News agencies' fear over impact of copyright law proposals

Press agencies, freelances and campaigners fear a Government shake-up of copyright law will make newsgathering “less viable”.

t is claimed that a number of sections of the Enterprise and Regulation Reform Bill, currently going through Parliament, would weaken copyright.

And last month a consortium of press agencies – including Associated Press, Thomson Reuters, Press Association and Getty Images – submitted a formal challenge to the Bill.

In addition to flagging up certain sections, the group expressed concern over the fact that copyright laws could be enacted by secondary legislation – without the full scrutiny of Parliament.

The consortium’s Letter Before Claim, sent to Business Secretary Vince Cable, was the first step in initiating a judicial review process.

Areas of concern include:

Widening exceptions to copyright. Amongst other things, this would extend fair dealing for “quotation, criticism and review” and “parody, caricature and pastiche”.

Paul Ellis, co-founder of campaign group Stop 43, said: “The ostensible purpose of all of the proposed copyright changes is to stimulate economic growth.

“Most economists agree that growth comes from the provision of strong, enforceable property rights, and functioning markets within which to trade.

“Why, then, in the name of growth, is the Government attempting to weaken creators’ property rights, confiscate their property, and remove markets via exceptions to copyright?”

The shortening life of copyright. This proposal would remove transitional provisions in the 1988 Copyright Act and shorten the term of protection for many unpublished works.

The consortium said the proposal “again removes the ability of owners of copyrighted works to be compensated for the commercial use of their property”.
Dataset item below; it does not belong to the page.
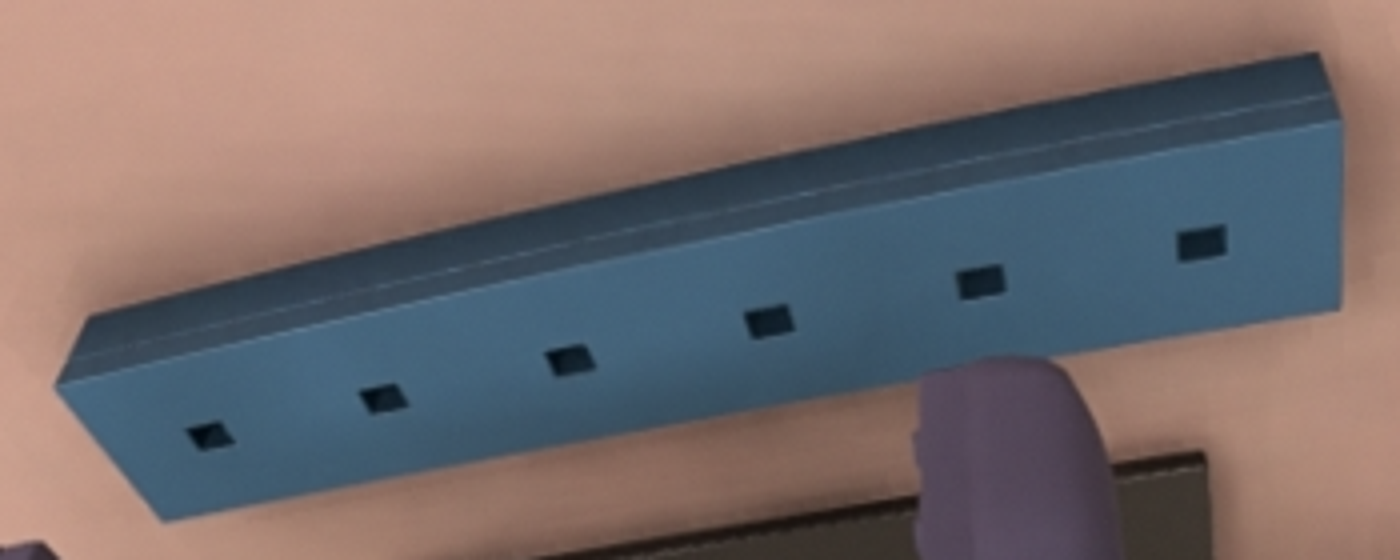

Extended collective licensing. Collecting societies currently issue licences for some uses of copyright works belonging to their members, and redistribute the licence fees.

Sign-up would be automatic, so the collecting societies would be able to licence non-members’ works unless the authors opt out of the scheme.

The consortium said that this would allow “for third party organisations to commercially exploit the copyrighted works of others without their prior consent”.

Reuters global editor, news rights and access, Nicole Courtney-Leaver said: “From our perspective newsgathering costs an awful lot of money and if we’re not able to pull back any of that money through licensing it’s got to figure that newsgathering then becomes a less viable opportunity for us.

“All the agencies are in the same boat at this stage. As are all freelance photographers, all freelance journalists.”

Courtney-Leaver said there seemed to be “very little understanding” of how the copyright changes will work practically because “so little research has gone into it”.

Former lawyer Lord Clement-Jones, a copyright expert, is currently in the process of amending the bill and told Press Gazette he is confident issues can be resolved.

“There is certainly a case to answer,” he said. “A number of very challenging questions will be put to the Government during the course of the

Enterprise Bill and I hope that we can amend the Bill through the Lords process so that it reaches a proper consensus on the value of intellectual property rights.”